Should you use the cash or accrual basis for your business? If you are a small business owner, understanding your finances is vital, even if you allow an accountant to handle them for you. One of the most important aspects of accounting you need to understand is the difference between two accounting methods: cash and accrual. If you have never really paid much attention to accounting before, you might not know much about these methods, so we are going to take a better look at each.
Should You Use the Cash or Accrual Basis for Your Business?
What Is the Cash Accounting Method?
The cash accounting method is the most intuitive method to use. As you receive money, you record it as income, and as you spend money, you record it as an expense. You do not worry about accounts receivable or accounts payable since you only record transactions where the money has already changed hands.
So, let’s say you complete a job for a client January 25th and you give the client 15 days to pay.
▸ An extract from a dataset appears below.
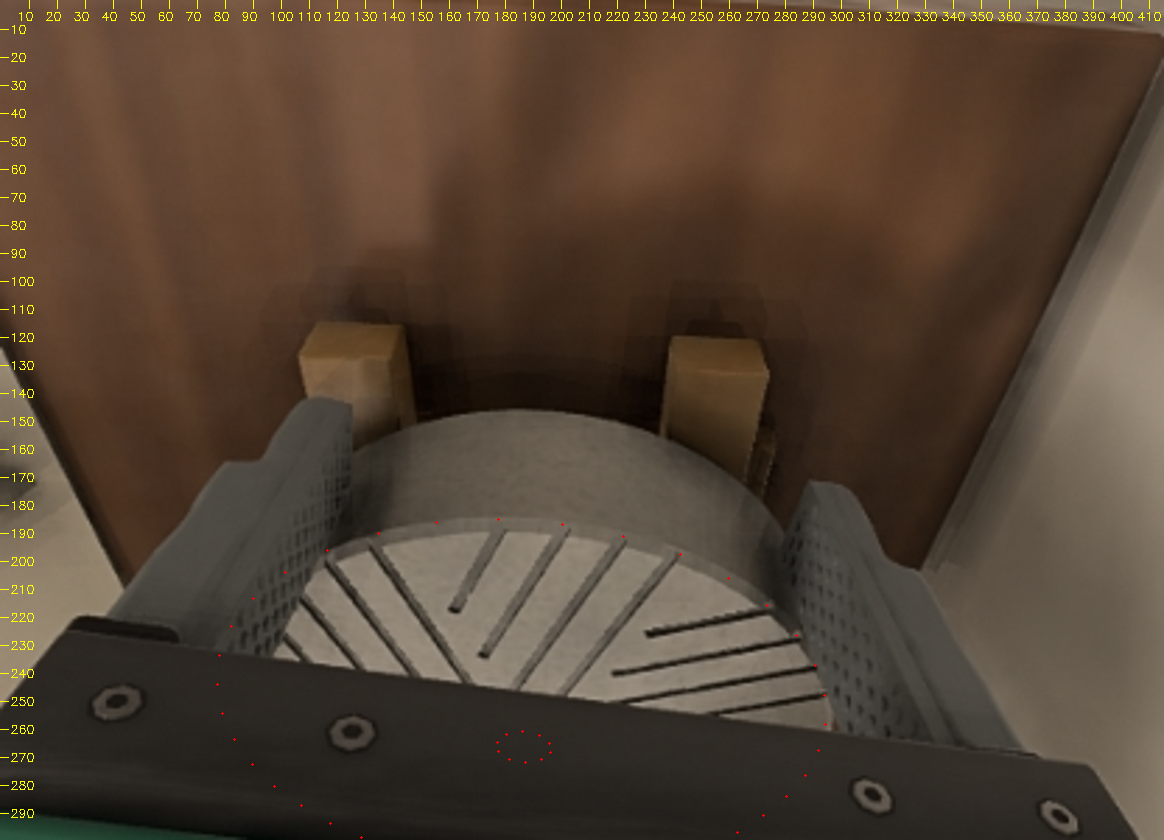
The client pays you on February 2nd; you will then record this as February income, not January income. Essentially, what matters is when you get paid, not when you submit work and not when you reach an agreement to complete the work.
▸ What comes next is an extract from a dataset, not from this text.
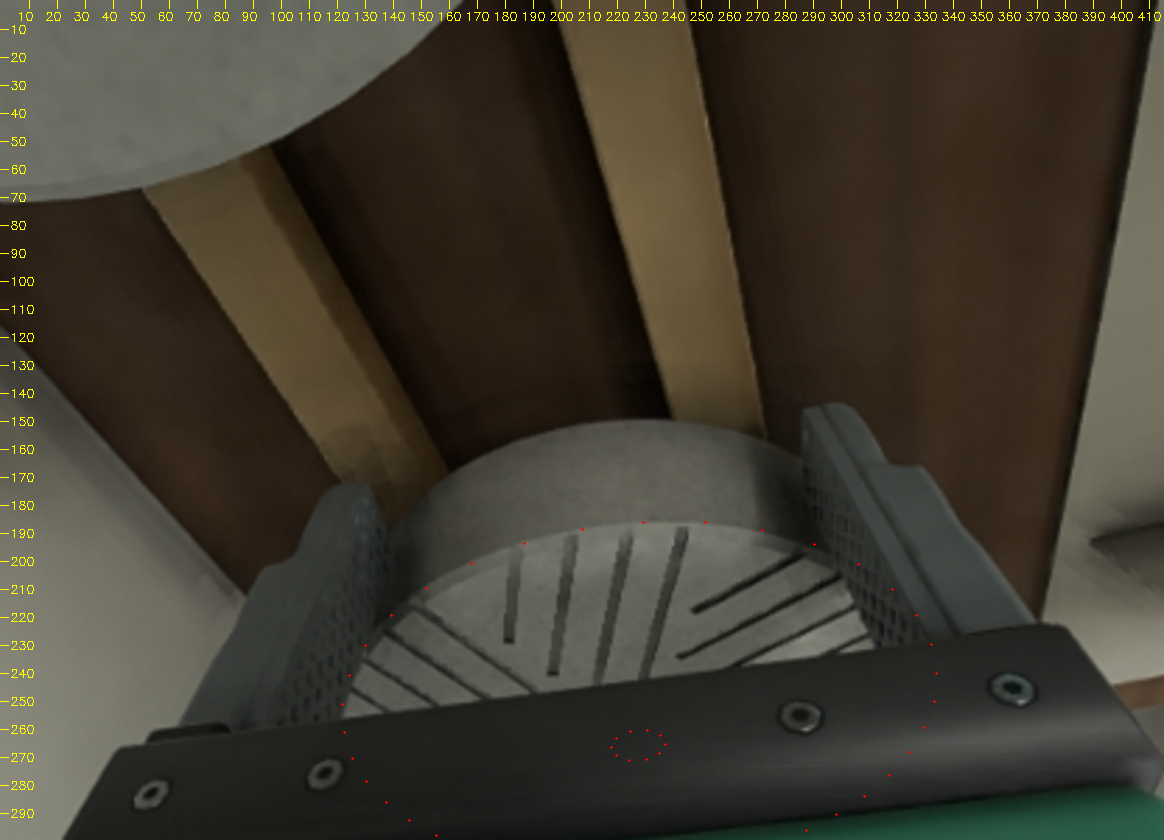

So, what are the benefits to this method? The first is that it is very simple to do, making it easier on those who are doing their own accounting but aren’t accountants. Another major benefit is that you do not pay income tax on money you have yet to receive. The primary drawback is that it can make it difficult to tell which months were good months since your income for work completed in one month can be recorded in another.
What Is the Accrual Accounting Method?
In essence, this is simply the reverse of the cash accounting method. With this method, you record your income when it is earned, even if it has yet to be paid, and your expenses on the date of the transaction, even if it has yet to clear your account.
So, going back to the example above, let’s say you complete a job on January 25th and you give your client 15 days to pay; your client ends up paying on February 2nd. You would record this as income for January when using the accrual method of accounting.
The biggest plus side to using this method is that you can see very clearly what your efforts for each month earned you. There are a few downsides. The first is that it is kind of like counting your chickens before they hatch; you can feel tempted to spend money you do not have yet, and what if the client doesn’t pay? Another problem is with work completed at the end of the year. In the example above, change January to December and February to January and you might run into a problem with taxes.
Ultimately, both methods work for small businesses, but if you are doing your own accounting, the cash accounting method is likely best due to its simplicity.